Читаем Симптом страха полностью

Она подхватила первый том. Оэ точила плесень. Большое чёрное пятно, по силуэту напоминавшее оплечный Спас, росло и силилось по переплёту. Она раскрыла книжный блок, хрупнувший залежалыми, слепившимися страницами. Надпись на авантитуле была. Более того, присутствовали на полях все карандашные отметки в виде вопросительных значков, которыми Нэнси, подобно пушкинскому Онегину, невольно выражала себя. Она «употребила» оба тома от корочки до корочки, и эти книги по всем законам жанра должны были остаться ровно там, где их оставили: под зеркальным стеклом полированного секретера в её комнате, в её квартире в Перми. Это было чересчур, потому что рядом с японским классиком соседствовали прочие: Борхес, Сэлинджер, Уайльд, старина Хэм, многие другие в плачевном состоянии висельников, ещё не повешенных, но уже приговорённых. Эта писательская братия была знакома ей ничуть не хуже Кэндзабуро. Она благородно обжигалась ими, как глина в муфельной печи, и их появление в точном соответствии с библиографическим списком домашней библиотеки было по-мушкетёрски точечным уколом алогичности. Подобного происходить на самом деле не могло, но… происходило.

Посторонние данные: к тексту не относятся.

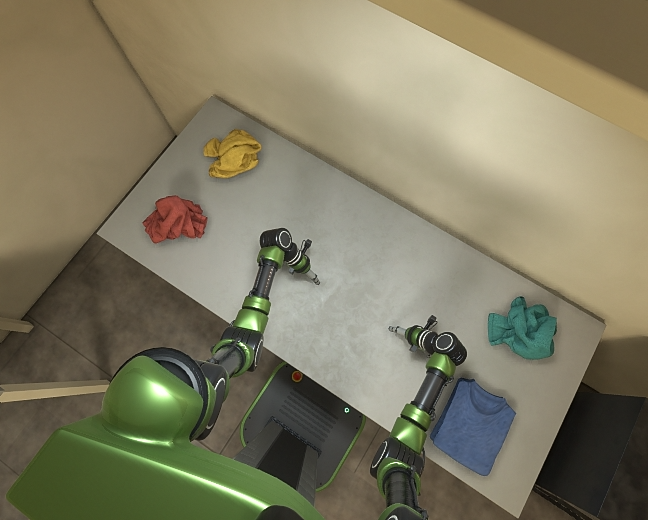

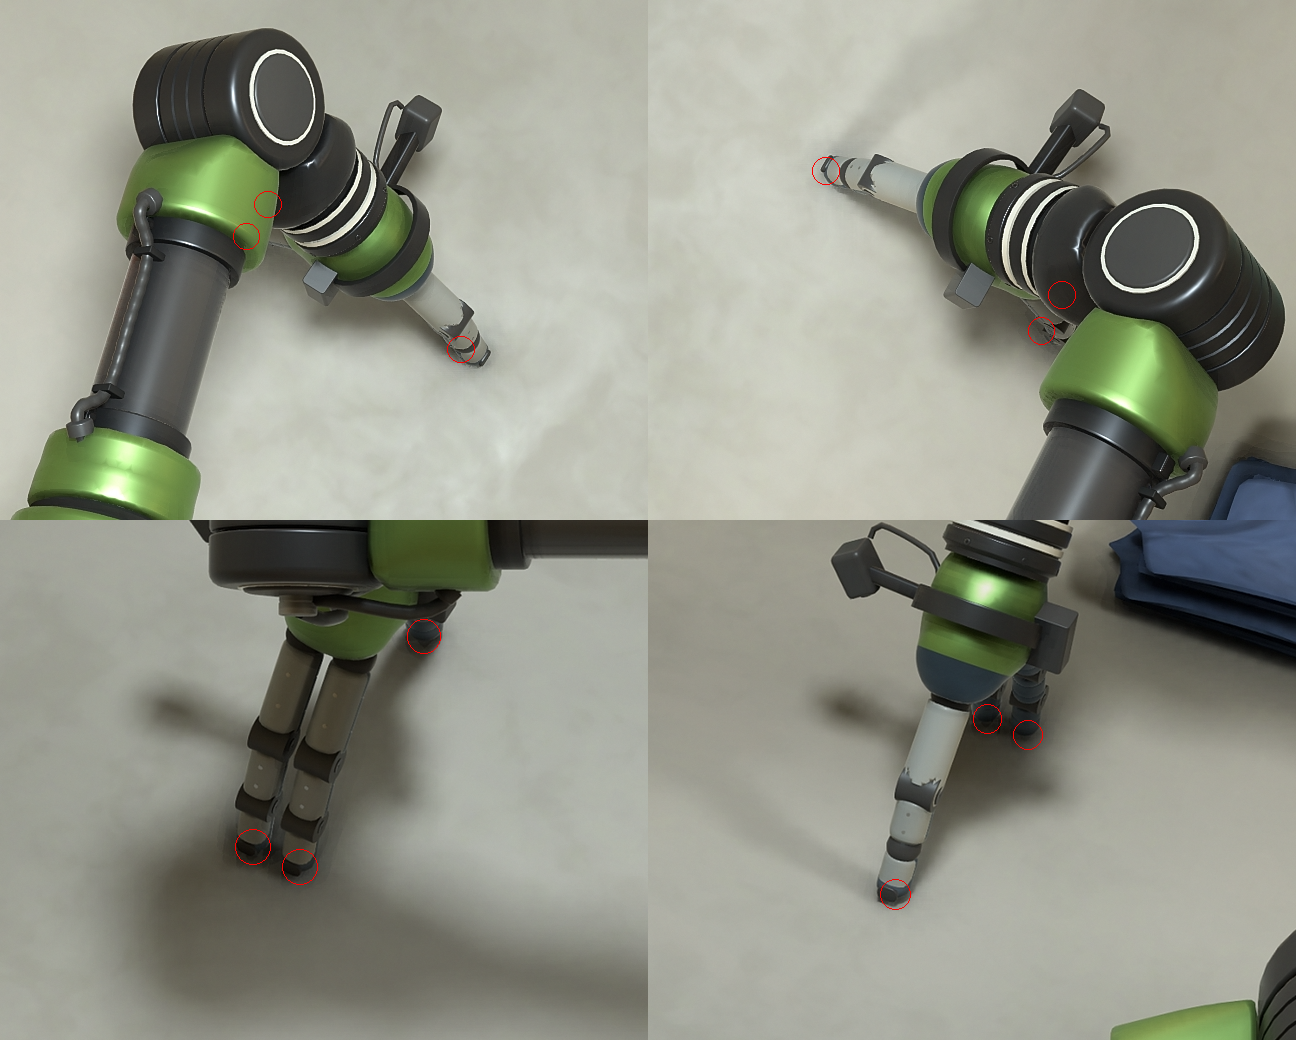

Самое ужасное было и то, что в разбросанных книжицах всё казалось в порядке вещей, они достойно привносили долю энтропии к обессмысливающему хаосу пространства. Всё было нехорошо — и только. Неосознанная тревога шевельнулась в душе. Только сейчас до Нэнси вдруг стало доходить, место это — храм не бога, а книги, только этот храм кто-то и зачем-то превратил в некрополь, потому что книги в нём были умерщвлёнными. Их будто специально свезли сюда, в братскую могилу, отдав на растерзание плесневым грибам, жукам-точильщикам и крысам. Но самое невероятное казалось то, что список обречённых совпадал с наполнением шкафов, её книжных шкафов. Может это были и недорогие издания, отпечатанные на газетной бумаге с дактилоскопическим эффектом — типографская краска рассыпанного по страницам шрифта так и тянулась к пальцам, оставляя на полях контрольные оттиски — но, купленные в переходах на сдачу, одетые в грязноватые, шляпные картонки-обложки, они были её нравственною пищей: да, с ремизами — с прожилками патриархальщины, с органикой чего-то эстетского, реакционного, не без этого, конечно, но, слава богу, без серятины, без жира занудства, без этого галимого труизма. В широком смысле, книги были и оставались для неё не культуртрегерской закуской, а, скорее, филологической приправой, усилителем литературного вкуса, эдаким глутаматом мыслеформ, взрывающим присыпающий мозг. Может поэтому её настолько пугал вид осквернённых, поруганных ценностей (её ведь ценностей!). Какая-то невосполнимая потеря угадывалась там, где по чьей-то нелепой прихоти или злой воле тихо умирали книги, скрюченные под пылью и трещинами. Словно кто-то, воспалённый идеями мракобесия, актом истязательного живодёрства требовал добровольно отказаться от священства, сложить однажды принятый сан. Может, это было такая терапия, условная кушетка для условного кого-то, но она не хотела становиться терапевтом, врачевателем души условно конченого обскуранта, столь жестоким образом расправившимся с домашней подборкой её книг.

Однако ж, не все книги принадлежали ей, была одна — Нэнси заметила не сразу — которой не было в её библиотечке. Странная книга рубенсовской красоты в том смысле, что «пышка» — большая, объёмная, солидная уже по виду, лежала не на цементном полу, а на серебристом кандиле, заляпанном воском оплавленных свечей. Повинуясь импульсу, Нэнси приблизилась к ней. Одетая в кожу, с ремнями и замками на обрезах, она смахивала на богослужебную книгу с обильными текстами молитвословий. На это указывало и то, что книга выглядела пользованной — не замызганной или засаленной от позорной небрежности читающих, а пообтрёпанной, как бывает пообтрёпан ветхий, честно изношенный юбочный подол.